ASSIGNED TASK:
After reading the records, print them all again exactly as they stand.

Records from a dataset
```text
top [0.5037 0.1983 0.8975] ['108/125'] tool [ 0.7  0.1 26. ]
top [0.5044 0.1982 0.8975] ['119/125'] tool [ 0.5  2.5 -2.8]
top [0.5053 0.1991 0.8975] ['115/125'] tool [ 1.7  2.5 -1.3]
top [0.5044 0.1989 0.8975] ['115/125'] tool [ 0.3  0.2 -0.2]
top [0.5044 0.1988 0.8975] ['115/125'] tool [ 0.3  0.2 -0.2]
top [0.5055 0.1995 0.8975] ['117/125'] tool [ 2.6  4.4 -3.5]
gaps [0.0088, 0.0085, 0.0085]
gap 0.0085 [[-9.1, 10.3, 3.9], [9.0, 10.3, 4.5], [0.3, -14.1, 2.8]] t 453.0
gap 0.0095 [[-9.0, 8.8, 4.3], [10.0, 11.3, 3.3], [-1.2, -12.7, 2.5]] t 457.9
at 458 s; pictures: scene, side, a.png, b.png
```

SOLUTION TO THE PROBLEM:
```text
top [0.5037 0.1983 0.8975] ['108/125'] tool [ 0.7  0.1 26. ]
top [0.5044 0.1982 0.8975] ['119/125'] tool [ 0.5  2.5 -2.8]
top [0.5053 0.1991 0.8975] ['115/125'] tool [ 1.7  2.5 -1.3]
top [0.5044 0.1989 0.8975] ['115/125'] tool [ 0.3  0.2 -0.2]
top [0.5044 0.1988 0.8975] ['115/125'] tool [ 0.3  0.2 -0.2]
top [0.5055 0.1995 0.8975] ['117/125'] tool [ 2.6  4.4 -3.5]
gaps [0.0088, 0.0085, 0.0085]
gap 0.0085 [[-9.1, 10.3, 3.9], [9.0, 10.3, 4.5], [0.3, -14.1, 2.8]] t 453.0
gap 0.0095 [[-9.0, 8.8, 4.3], [10.0, 11.3, 3.3], [-1.2, -12.7, 2.5]] t 457.9
at 458 s; pictures: scene, side, a.png, b.png
```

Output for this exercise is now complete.